Taraflar arasında uyuşmazlık bulunan hususların; davalıların davacının alt yapısına hasar verip vermediği, davacı tarafından hasara ilişkin başlatılan icra takibine davalıların itirazının haklı olup olmadığı, icra inkar tazminatına hükmedilip hükmedilmeyeceğinden ibaret olduğu görülmüştür.
DELİLLER;
Davacı vekili tarafından dava dilekçesi ekinde dava konusu ödeme emri, hasar tespit tutanakları, hasar keşif tutanakları Mahkememiz dosyasına sunulmuştur.

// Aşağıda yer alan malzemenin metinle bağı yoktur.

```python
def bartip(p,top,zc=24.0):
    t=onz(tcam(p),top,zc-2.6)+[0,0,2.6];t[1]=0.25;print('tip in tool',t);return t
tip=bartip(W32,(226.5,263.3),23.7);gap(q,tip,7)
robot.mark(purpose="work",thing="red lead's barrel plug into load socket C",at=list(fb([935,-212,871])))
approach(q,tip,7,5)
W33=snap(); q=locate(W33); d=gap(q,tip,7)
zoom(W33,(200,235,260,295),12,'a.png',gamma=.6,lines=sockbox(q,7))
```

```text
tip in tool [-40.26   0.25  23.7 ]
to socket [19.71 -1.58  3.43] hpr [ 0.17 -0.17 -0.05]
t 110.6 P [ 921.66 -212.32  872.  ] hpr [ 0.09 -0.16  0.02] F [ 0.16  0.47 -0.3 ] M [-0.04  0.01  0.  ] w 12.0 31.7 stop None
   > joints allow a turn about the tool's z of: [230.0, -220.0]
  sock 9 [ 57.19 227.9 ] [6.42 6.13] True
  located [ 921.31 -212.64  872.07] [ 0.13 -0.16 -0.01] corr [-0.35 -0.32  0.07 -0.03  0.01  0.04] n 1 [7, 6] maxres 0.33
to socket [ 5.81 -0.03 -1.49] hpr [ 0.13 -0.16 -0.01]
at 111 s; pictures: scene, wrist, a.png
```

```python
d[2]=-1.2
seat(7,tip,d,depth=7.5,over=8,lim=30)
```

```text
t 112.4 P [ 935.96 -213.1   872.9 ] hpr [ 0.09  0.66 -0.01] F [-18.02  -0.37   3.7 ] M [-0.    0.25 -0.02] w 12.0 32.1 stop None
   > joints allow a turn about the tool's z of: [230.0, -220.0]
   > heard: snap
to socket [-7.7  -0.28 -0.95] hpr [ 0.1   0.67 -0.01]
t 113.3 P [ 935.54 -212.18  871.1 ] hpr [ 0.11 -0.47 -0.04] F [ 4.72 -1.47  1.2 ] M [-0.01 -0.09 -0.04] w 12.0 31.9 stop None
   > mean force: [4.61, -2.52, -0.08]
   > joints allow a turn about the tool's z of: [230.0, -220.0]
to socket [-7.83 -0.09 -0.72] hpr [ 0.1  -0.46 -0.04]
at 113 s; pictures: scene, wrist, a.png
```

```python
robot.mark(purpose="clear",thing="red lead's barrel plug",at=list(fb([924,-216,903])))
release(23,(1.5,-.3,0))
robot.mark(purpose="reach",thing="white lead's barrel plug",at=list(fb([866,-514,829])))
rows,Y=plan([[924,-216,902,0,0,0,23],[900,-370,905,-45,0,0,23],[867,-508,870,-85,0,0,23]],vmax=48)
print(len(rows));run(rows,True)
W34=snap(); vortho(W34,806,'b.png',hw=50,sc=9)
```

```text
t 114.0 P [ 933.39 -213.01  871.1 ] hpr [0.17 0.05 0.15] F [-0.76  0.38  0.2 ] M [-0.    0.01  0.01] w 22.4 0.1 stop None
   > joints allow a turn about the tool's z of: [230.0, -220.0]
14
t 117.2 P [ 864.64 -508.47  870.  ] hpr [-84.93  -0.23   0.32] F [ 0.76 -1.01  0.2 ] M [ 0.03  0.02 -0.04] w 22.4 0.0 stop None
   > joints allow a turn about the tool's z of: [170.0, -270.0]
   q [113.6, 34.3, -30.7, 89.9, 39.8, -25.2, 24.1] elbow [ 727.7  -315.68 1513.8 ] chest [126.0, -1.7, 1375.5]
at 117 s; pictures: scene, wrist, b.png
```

Davalı … İnşaat Taah. Ltd. Şti vekili cevap dilekçesi ekinde dava konusu … Genel Müdürlüğü Proje Ve Tesis Dairesi Başkanlığı Elektrik Dağıtım Şebekeleri Enerji Kabloları Uygulama Usul Ve Esasları Kılavuzu Kasım 2017 ve Altyapı ruhsat formunu Mahkeme dosyasına sunmuştur.
…. İcra Müdürlüğüne müzekkere yazılarak … Esas sayılı icra dosyası aslı celp edilmiştir.
İstanbul Büyükşehir Belediye Başkanlığı Altyapı Koordinasyon Müdürlüğüne müzekkere yazılarak davalılar tarafından … İşletme Müdürlüğü sorumluluk sahası içinde bulunan … İlçesi … Mah. … Sok. Adresinde 25.06.2019 tarihinde yapılan çalışmaya ilişkin yerin alt yapı ruhsat formu (kazı izin belgesi), spot (kazı krokisi) ve çalışma yapılan yerin fotoğrafları celp edilmiştir.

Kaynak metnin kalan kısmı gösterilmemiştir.